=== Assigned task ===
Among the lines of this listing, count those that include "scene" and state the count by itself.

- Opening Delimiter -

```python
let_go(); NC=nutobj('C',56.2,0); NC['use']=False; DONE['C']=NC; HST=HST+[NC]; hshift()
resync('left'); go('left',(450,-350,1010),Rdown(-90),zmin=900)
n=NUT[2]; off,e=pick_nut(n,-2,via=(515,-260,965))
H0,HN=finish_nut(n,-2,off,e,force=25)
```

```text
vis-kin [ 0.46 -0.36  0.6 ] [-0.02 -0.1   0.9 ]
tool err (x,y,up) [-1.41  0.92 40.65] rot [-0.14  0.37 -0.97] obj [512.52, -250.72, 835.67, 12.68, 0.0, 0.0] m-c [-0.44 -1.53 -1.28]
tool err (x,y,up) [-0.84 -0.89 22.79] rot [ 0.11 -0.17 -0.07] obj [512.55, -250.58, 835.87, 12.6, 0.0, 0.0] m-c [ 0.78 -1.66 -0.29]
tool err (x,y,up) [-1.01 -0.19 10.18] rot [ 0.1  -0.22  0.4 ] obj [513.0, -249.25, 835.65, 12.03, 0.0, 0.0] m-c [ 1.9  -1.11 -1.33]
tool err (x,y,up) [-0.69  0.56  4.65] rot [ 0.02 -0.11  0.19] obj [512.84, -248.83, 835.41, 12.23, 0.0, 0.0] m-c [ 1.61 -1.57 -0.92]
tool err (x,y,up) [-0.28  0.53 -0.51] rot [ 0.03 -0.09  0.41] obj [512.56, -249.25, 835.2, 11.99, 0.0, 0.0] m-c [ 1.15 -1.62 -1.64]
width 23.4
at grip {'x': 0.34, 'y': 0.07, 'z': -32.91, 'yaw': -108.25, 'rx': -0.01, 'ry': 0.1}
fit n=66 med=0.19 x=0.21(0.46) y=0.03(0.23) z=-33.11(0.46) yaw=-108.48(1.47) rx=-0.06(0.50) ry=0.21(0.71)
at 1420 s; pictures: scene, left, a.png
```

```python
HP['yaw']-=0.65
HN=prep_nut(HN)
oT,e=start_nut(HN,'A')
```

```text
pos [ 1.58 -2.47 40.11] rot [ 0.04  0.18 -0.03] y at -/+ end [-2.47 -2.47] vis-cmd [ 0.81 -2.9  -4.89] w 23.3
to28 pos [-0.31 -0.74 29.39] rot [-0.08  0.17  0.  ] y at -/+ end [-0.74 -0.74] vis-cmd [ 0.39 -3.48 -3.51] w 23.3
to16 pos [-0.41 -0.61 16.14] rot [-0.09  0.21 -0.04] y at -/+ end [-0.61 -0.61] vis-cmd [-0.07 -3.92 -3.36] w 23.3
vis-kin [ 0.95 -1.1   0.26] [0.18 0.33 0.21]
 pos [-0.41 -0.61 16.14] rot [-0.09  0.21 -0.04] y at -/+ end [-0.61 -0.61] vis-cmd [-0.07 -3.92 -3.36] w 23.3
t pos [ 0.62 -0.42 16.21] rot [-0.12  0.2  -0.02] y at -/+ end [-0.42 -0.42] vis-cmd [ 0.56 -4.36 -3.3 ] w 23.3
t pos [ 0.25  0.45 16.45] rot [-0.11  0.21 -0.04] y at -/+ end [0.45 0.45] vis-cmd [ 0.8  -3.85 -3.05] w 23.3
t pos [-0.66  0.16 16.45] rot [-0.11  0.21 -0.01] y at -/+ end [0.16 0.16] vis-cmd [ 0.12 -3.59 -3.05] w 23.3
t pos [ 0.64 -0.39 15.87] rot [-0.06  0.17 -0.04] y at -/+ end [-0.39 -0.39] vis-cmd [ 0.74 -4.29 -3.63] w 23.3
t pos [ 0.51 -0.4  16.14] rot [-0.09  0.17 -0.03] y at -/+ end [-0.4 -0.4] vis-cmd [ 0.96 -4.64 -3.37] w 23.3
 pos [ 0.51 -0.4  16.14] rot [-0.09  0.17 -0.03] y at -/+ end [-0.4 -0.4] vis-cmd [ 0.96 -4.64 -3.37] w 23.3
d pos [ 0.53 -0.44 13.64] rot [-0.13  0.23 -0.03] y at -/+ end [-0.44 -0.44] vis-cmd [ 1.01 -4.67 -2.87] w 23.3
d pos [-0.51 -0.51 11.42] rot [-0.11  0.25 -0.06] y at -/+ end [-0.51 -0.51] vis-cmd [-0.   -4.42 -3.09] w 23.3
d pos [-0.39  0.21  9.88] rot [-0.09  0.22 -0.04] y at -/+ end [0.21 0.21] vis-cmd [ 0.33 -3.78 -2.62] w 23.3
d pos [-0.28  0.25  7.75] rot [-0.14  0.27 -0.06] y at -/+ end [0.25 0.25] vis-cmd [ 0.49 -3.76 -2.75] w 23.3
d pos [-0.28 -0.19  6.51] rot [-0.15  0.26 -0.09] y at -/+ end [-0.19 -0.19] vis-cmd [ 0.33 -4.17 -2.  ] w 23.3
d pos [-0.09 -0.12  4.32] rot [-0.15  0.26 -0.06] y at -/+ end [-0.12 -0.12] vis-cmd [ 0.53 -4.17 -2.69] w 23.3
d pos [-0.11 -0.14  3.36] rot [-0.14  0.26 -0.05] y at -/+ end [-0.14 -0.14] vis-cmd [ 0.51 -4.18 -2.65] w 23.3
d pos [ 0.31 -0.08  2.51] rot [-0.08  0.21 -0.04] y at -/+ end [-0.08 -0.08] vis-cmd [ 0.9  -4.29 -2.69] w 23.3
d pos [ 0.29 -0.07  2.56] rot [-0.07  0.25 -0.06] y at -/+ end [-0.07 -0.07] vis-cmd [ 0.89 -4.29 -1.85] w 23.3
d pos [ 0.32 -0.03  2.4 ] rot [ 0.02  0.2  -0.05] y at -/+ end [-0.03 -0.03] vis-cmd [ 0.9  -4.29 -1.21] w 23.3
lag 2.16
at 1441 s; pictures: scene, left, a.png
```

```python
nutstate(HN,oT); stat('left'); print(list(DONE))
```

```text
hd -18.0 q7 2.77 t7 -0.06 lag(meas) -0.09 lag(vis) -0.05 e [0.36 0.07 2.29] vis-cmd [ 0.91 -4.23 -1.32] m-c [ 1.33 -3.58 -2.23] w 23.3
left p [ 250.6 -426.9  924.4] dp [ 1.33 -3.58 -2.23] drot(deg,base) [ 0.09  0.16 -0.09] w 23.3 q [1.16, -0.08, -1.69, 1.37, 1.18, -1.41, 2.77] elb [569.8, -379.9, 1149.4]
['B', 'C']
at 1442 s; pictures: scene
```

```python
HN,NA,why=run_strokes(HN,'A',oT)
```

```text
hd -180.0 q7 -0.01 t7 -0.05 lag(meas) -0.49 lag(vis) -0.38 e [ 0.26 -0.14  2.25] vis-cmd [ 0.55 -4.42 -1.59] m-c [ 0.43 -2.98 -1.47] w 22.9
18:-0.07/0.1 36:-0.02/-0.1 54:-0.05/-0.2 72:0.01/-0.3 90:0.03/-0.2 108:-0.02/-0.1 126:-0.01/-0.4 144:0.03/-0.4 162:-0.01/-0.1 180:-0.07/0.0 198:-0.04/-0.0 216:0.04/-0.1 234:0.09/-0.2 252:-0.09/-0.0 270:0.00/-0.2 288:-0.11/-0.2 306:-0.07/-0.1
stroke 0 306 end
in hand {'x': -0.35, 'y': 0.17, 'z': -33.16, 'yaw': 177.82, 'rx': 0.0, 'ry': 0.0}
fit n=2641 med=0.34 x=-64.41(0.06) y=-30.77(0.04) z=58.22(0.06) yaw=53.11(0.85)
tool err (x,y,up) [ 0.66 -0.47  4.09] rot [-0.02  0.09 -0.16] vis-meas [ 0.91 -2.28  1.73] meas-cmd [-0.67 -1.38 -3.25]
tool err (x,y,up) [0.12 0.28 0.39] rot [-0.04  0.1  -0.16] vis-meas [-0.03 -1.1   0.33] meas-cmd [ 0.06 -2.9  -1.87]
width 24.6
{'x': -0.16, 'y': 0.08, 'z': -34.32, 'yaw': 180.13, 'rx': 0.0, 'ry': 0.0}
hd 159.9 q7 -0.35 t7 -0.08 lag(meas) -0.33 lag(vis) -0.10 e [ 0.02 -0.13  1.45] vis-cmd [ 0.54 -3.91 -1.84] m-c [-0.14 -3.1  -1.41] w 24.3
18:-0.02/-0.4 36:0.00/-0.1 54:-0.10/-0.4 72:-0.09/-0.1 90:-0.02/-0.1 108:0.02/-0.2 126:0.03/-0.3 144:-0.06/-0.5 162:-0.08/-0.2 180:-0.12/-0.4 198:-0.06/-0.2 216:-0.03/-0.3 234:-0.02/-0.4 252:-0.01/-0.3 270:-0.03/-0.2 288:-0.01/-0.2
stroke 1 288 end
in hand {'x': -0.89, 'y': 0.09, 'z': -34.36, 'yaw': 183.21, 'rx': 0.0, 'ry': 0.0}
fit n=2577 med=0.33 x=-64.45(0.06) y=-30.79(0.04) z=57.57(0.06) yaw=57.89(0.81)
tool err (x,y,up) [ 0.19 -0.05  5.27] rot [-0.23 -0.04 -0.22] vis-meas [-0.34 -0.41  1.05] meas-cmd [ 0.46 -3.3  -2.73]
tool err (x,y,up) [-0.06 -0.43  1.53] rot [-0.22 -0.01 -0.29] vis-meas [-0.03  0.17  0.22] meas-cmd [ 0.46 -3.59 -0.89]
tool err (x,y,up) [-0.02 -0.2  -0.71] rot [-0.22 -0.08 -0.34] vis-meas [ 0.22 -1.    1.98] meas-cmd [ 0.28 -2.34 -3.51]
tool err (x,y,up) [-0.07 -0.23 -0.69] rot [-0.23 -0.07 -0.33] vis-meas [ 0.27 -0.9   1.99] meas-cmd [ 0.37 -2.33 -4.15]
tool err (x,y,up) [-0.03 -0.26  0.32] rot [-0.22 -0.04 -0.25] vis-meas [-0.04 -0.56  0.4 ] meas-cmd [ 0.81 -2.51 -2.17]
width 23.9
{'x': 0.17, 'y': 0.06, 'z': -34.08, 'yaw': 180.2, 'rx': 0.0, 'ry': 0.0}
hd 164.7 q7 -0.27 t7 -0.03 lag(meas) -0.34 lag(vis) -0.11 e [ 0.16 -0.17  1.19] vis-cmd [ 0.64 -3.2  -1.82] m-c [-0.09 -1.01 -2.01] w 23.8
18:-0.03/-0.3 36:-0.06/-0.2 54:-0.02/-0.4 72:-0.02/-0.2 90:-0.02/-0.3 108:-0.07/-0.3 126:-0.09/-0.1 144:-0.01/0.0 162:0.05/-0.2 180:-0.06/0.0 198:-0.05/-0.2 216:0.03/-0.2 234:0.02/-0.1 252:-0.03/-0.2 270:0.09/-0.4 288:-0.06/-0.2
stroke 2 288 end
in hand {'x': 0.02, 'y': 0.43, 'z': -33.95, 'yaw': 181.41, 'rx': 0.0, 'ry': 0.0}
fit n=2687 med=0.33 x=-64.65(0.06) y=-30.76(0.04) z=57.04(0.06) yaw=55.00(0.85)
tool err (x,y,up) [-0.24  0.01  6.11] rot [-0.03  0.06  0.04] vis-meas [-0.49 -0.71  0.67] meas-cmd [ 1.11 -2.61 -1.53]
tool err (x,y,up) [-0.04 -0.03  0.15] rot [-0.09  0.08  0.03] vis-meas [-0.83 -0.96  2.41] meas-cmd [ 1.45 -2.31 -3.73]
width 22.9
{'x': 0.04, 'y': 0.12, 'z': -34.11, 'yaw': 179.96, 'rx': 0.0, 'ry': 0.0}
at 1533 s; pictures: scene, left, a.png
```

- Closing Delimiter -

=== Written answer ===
4